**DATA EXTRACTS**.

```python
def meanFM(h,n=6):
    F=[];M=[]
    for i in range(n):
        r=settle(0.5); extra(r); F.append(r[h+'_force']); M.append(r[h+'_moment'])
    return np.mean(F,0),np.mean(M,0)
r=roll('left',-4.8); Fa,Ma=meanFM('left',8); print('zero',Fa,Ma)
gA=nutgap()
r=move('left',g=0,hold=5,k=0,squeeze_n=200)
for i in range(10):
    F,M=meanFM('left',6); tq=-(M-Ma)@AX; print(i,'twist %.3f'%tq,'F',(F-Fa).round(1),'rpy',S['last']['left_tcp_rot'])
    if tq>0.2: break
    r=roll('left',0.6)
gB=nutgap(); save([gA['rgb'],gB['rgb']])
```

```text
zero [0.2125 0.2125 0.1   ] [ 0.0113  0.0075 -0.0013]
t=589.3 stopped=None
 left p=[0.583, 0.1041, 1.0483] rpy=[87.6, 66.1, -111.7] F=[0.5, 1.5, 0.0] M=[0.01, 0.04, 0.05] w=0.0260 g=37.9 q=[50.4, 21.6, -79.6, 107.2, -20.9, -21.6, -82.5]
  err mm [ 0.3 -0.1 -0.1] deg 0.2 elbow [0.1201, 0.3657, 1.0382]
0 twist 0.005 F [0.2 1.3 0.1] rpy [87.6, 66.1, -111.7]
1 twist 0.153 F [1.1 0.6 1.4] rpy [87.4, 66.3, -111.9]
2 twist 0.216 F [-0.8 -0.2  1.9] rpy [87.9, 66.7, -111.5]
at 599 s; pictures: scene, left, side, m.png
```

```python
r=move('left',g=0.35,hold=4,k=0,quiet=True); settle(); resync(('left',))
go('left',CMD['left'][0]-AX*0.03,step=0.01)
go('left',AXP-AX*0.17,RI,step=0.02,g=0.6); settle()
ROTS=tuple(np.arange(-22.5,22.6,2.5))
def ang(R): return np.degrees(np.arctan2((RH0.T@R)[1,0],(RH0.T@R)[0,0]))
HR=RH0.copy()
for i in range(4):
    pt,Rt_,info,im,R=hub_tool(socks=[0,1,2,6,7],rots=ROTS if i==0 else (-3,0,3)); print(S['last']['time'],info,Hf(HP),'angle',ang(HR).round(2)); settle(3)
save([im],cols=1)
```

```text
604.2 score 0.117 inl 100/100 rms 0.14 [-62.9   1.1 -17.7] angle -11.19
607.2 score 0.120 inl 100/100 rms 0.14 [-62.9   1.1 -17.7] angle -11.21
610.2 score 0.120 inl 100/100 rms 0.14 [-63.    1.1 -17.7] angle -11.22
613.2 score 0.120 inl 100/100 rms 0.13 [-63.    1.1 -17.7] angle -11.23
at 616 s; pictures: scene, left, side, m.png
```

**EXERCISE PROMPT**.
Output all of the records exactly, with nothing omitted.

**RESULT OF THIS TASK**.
```python
def meanFM(h,n=6):
    F=[];M=[]
    for i in range(n):
        r=settle(0.5); extra(r); F.append(r[h+'_force']); M.append(r[h+'_moment'])
    return np.mean(F,0),np.mean(M,0)
r=roll('left',-4.8); Fa,Ma=meanFM('left',8); print('zero',Fa,Ma)
gA=nutgap()
r=move('left',g=0,hold=5,k=0,squeeze_n=200)
for i in range(10):
    F,M=meanFM('left',6); tq=-(M-Ma)@AX; print(i,'twist %.3f'%tq,'F',(F-Fa).round(1),'rpy',S['last']['left_tcp_rot'])
    if tq>0.2: break
    r=roll('left',0.6)
gB=nutgap(); save([gA['rgb'],gB['rgb']])
```

```text
zero [0.2125 0.2125 0.1   ] [ 0.0113  0.0075 -0.0013]
t=589.3 stopped=None
 left p=[0.583, 0.1041, 1.0483] rpy=[87.6, 66.1, -111.7] F=[0.5, 1.5, 0.0] M=[0.01, 0.04, 0.05] w=0.0260 g=37.9 q=[50.4, 21.6, -79.6, 107.2, -20.9, -21.6, -82.5]
  err mm [ 0.3 -0.1 -0.1] deg 0.2 elbow [0.1201, 0.3657, 1.0382]
0 twist 0.005 F [0.2 1.3 0.1] rpy [87.6, 66.1, -111.7]
1 twist 0.153 F [1.1 0.6 1.4] rpy [87.4, 66.3, -111.9]
2 twist 0.216 F [-0.8 -0.2  1.9] rpy [87.9, 66.7, -111.5]
at 599 s; pictures: scene, left, side, m.png
```

```python
r=move('left',g=0.35,hold=4,k=0,quiet=True); settle(); resync(('left',))
go('left',CMD['left'][0]-AX*0.03,step=0.01)
go('left',AXP-AX*0.17,RI,step=0.02,g=0.6); settle()
ROTS=tuple(np.arange(-22.5,22.6,2.5))
def ang(R): return np.degrees(np.arctan2((RH0.T@R)[1,0],(RH0.T@R)[0,0]))
HR=RH0.copy()
for i in range(4):
    pt,Rt_,info,im,R=hub_tool(socks=[0,1,2,6,7],rots=ROTS if i==0 else (-3,0,3)); print(S['last']['time'],info,Hf(HP),'angle',ang(HR).round(2)); settle(3)
save([im],cols=1)
```

```text
604.2 score 0.117 inl 100/100 rms 0.14 [-62.9   1.1 -17.7] angle -11.19
607.2 score 0.120 inl 100/100 rms 0.14 [-62.9   1.1 -17.7] angle -11.21
610.2 score 0.120 inl 100/100 rms 0.14 [-63.    1.1 -17.7] angle -11.22
613.2 score 0.120 inl 100/100 rms 0.13 [-63.    1.1 -17.7] angle -11.23
at 616 s; pictures: scene, left, side, m.png
```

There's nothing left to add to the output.